Until now, finding cryptic pockets in experimentally-determined viral structures has been tough: it’s difficult to identify them without a pocket-binding ligand, and those ligands are often blocked by large residues, called glycans, that shield the pocket's opening.
Bond teamed up with scientists from the University of Oxford in the UK and Pennsylvania State University in the US to explore out-of-the-box approaches to locate novel cryptic pockets in the spike (S) protein of SARS-CoV-2. Conventional techniques such as X-ray crystallography aren’t ideal given the highly dynamic nature of glycans. Instead, Bond’s team used a molecular dynamics simulation with benzene probes to map the S protein.

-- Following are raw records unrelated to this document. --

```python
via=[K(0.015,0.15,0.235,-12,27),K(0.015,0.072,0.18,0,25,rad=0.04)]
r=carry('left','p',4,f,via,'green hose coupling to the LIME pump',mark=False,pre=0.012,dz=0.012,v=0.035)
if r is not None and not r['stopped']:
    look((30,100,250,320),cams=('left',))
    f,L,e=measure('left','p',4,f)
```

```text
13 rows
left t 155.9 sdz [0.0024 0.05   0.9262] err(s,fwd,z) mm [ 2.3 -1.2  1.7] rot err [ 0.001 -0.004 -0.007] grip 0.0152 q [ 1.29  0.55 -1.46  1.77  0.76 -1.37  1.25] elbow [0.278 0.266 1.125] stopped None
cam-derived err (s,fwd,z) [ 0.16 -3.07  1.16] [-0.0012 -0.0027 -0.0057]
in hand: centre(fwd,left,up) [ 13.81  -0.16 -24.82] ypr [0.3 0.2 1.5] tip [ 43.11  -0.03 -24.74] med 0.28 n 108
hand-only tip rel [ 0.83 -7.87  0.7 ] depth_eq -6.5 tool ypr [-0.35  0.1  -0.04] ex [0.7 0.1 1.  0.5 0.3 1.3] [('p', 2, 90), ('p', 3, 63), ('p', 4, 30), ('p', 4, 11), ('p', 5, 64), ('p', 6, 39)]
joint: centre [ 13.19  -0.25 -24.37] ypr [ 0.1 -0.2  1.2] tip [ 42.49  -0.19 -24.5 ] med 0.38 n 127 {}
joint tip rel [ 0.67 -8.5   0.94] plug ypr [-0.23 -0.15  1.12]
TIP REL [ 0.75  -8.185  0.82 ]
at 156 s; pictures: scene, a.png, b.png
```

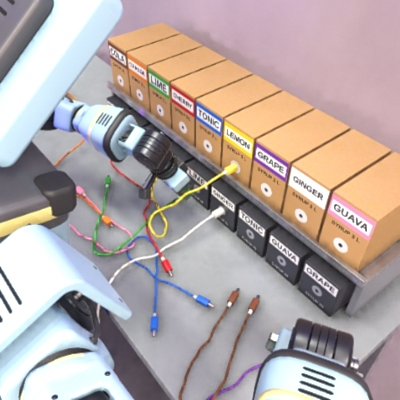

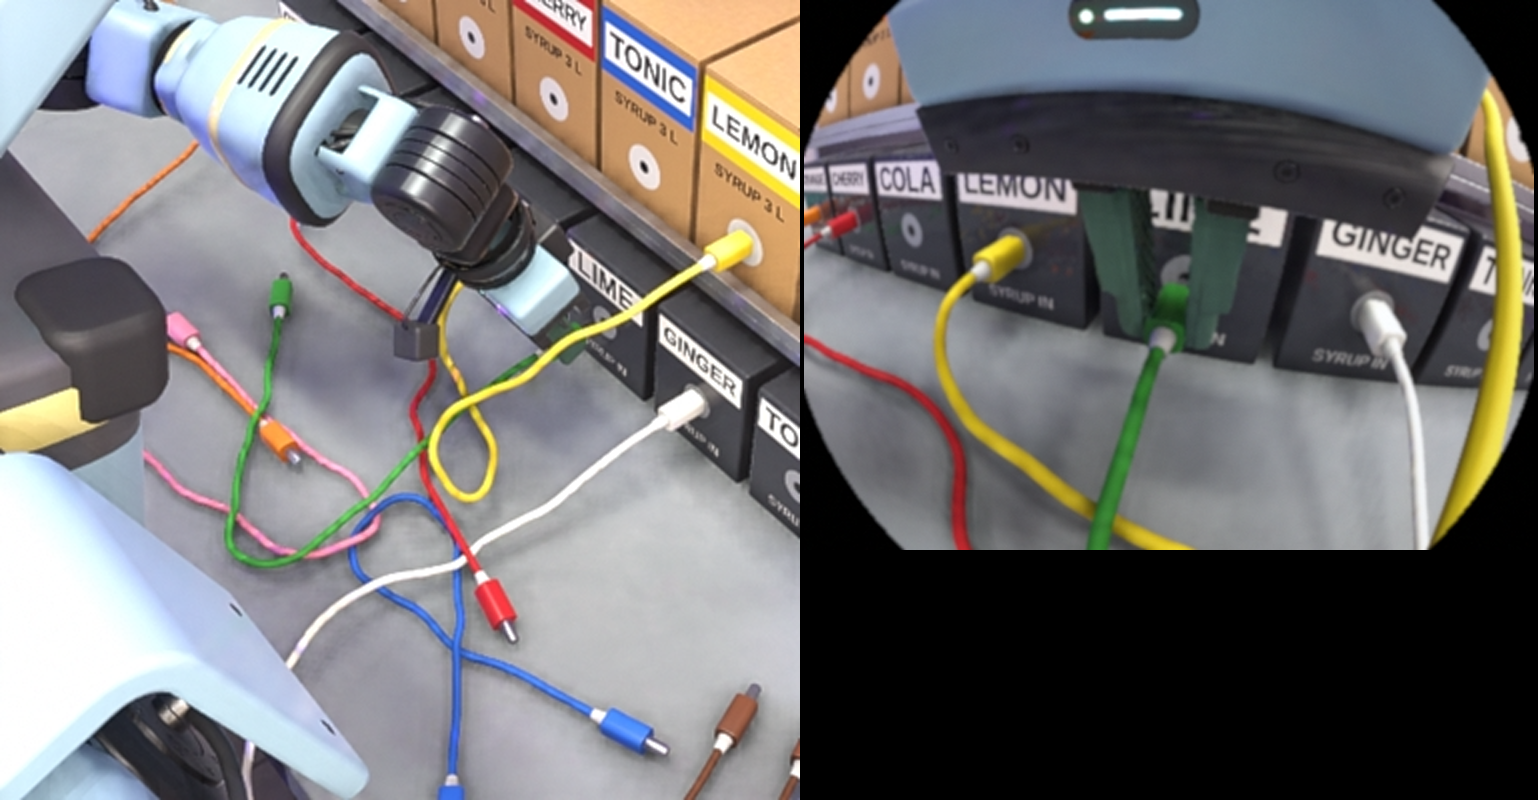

With this method, the scientists discovered a never-before-seen cryptic pocket tucked under the 617-628 loop of the S protein, illuminating a new angle to fight COVID-19 infections. This particular pocket is located in a region thought to play a critical role in dialling up viral transmissibility.
“Our data show that this loop can adopt a bimodal conformation, transitioning between an unstructured loop and a stabilising alpha-helix,” said Bond, adding that drugs that bind to this cryptic pocket could potentially interfere with these loop dynamics, thereby stopping the virus from infecting human cells.
The newly discovered cryptic pocket is a hotspot for mutations which have been identified in the Alpha, Gamma and Omicron variants, which Bond said could be a contributing factor in their extensive global spread.
The study highlights how the benzene mapping approach could transform how we look for new COVID-19 vaccines and medicines. “Identifying cryptic pockets experimentally is labour-intensive,” explained Bond. Benzene probes mirror small molecule drugs structurally, and when combined with molecular dynamics simulations, significantly speed up the hunt for druggable cryptic pockets.
The team is currently leveraging this technology to investigate two promising drug candidates which latch on to the 617-628 loop, forcing it to unfold and destabilise the S protein.
The A*STAR-affiliated researchers contributing to this research are from the Bioinformatics Institute (BII).